- Directed by: Bill Rose
- Produced by: Bill Rose
- Cinematography: Bill Bishop, Mickey Freeman, Jerry Slick
- Edited by: Rick LeCompte
- Music by: Joan Jeanrenaud, Barney Jones
- Release date: March 7, 2004;
- Running time: 103 minutes
- Country: United States
- Language: English

= The Loss of Nameless Things =

The Loss of Nameless Things is a 2004 documentary feature film directed by Bill Rose. It tells the story of playwright Oakley Hall III, from his early life, founding of Lexington Conservatory Theatre, the traumatic brain injury that effectively ended his career, and his subsequent journey to building a new life.

==Production==
Director Bill Rose began his career as an independent filmmaker in the 1970s, before leaving Los Angeles for the Bay Area and spending the 1980s and 90s producing corporate marketing films. Rose was wanting to return to his artistic roots when he met Hall in 2002, through Hall's brother in law Louis B. Jones, who sometimes collaborated with Rose. He learned that the Foothill Theatre Company in Nevada City had received a National Endowment for the Arts grant to produce Hall's Grinder's Stand and brought a camera to a rehearsal. Without a script and unsure of where the story would lead, Rose and his team recorded 200 hours of footage and let the process take them on a journey before editing down to a feature length. To finance the production, he sold a house.

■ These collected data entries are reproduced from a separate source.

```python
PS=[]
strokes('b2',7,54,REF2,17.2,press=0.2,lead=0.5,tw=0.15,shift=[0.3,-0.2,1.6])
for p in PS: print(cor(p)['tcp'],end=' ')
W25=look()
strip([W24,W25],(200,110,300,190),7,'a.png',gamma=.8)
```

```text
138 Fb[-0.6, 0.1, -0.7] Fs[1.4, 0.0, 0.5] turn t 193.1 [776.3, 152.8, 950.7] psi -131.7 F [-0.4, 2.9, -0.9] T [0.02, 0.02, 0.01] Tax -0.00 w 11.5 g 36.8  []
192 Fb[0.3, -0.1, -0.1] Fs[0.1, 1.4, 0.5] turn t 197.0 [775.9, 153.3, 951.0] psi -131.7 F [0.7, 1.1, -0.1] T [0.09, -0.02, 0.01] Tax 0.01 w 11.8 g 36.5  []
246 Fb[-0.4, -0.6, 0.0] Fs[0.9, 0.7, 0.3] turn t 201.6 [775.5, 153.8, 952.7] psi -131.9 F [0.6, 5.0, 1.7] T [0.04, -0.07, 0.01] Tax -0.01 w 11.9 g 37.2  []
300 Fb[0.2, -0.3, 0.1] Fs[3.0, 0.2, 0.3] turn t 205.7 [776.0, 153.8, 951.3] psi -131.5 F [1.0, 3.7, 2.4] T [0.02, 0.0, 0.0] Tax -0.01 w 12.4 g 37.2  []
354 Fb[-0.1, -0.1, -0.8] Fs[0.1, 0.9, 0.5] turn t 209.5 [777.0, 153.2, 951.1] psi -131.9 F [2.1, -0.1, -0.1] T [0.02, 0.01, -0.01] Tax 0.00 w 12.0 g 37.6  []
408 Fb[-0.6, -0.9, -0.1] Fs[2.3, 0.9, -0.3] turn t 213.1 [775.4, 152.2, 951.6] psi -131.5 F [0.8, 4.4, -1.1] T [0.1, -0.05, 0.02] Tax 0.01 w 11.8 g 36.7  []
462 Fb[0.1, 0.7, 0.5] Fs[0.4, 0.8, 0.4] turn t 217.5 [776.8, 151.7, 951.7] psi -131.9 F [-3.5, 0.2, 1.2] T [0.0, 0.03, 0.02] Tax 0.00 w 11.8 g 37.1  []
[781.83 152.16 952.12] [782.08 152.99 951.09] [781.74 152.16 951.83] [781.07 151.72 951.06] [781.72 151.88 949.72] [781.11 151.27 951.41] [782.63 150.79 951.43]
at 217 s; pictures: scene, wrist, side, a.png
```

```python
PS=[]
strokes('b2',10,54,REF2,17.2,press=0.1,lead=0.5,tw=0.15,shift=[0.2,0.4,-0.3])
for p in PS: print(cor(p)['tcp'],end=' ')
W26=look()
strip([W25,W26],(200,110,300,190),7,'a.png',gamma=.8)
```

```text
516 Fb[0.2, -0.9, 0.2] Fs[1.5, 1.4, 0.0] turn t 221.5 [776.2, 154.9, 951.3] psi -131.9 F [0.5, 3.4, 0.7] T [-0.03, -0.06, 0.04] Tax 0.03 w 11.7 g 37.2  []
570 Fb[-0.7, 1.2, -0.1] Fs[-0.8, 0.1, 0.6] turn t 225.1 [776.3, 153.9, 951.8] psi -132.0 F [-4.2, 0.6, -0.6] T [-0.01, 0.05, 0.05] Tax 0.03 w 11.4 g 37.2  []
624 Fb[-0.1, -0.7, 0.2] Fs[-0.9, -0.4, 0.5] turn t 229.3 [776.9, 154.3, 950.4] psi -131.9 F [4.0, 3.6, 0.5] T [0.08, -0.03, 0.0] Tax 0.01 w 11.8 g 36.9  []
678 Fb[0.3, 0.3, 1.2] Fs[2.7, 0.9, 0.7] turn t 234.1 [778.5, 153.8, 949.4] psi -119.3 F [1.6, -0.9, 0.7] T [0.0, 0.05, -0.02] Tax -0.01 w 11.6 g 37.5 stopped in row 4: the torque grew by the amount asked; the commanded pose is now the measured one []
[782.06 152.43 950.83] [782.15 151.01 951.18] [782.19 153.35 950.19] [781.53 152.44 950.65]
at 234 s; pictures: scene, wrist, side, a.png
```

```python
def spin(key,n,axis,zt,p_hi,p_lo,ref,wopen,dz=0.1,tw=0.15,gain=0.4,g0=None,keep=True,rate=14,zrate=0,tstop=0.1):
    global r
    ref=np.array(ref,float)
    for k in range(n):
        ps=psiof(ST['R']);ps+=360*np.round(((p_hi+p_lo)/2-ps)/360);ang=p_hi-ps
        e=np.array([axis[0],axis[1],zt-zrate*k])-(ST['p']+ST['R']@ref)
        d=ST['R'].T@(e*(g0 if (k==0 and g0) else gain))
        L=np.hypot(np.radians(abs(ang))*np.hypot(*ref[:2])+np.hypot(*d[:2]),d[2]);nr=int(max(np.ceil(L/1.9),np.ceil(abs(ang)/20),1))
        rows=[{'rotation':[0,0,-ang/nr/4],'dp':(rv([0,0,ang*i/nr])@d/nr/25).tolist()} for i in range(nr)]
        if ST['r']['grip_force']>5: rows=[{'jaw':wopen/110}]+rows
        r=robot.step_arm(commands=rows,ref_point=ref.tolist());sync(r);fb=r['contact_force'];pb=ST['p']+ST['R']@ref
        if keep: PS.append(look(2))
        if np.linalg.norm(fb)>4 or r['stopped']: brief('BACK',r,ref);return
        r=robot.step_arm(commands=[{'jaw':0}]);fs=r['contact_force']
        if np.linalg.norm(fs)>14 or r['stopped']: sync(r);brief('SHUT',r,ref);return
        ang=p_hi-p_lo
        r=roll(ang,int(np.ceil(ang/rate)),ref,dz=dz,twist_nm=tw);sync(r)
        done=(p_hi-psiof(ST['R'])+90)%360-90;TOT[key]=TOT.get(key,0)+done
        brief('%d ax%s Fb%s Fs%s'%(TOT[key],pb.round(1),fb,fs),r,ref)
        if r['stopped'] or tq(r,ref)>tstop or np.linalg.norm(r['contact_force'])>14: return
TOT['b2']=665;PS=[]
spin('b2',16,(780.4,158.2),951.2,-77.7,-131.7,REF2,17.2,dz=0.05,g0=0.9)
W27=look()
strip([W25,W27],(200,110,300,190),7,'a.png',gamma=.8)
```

Rose initially thought the story would focus on what happened the night Hall fell from the bridge, but changed his mind after meeting Hall. "It quickly became apparent to me that it didn't matter what happened," Rose told SFGate. "To me, the story was really Oakley's fall from grace and his embrace of this new life. Putting one foot in front of the other all those years."

The first cut of the film was five hours long, followed by a three hour version, until it was edited to a final run time of 103 minutes.

Interviewees include novelist Blair Fuller, father Oakley Hall, sister Sands Hall, Lexington Conservatory alumni Sofia Landon Geier, Bruce Bouchard, Richard Zobel, Stephen Nisbet, Deborah Headwall, Ramona Moon, Michael Hume and Patricia Charbonneau, and poet Molly Fisk. Hall's ex-wife Mary declined to participate.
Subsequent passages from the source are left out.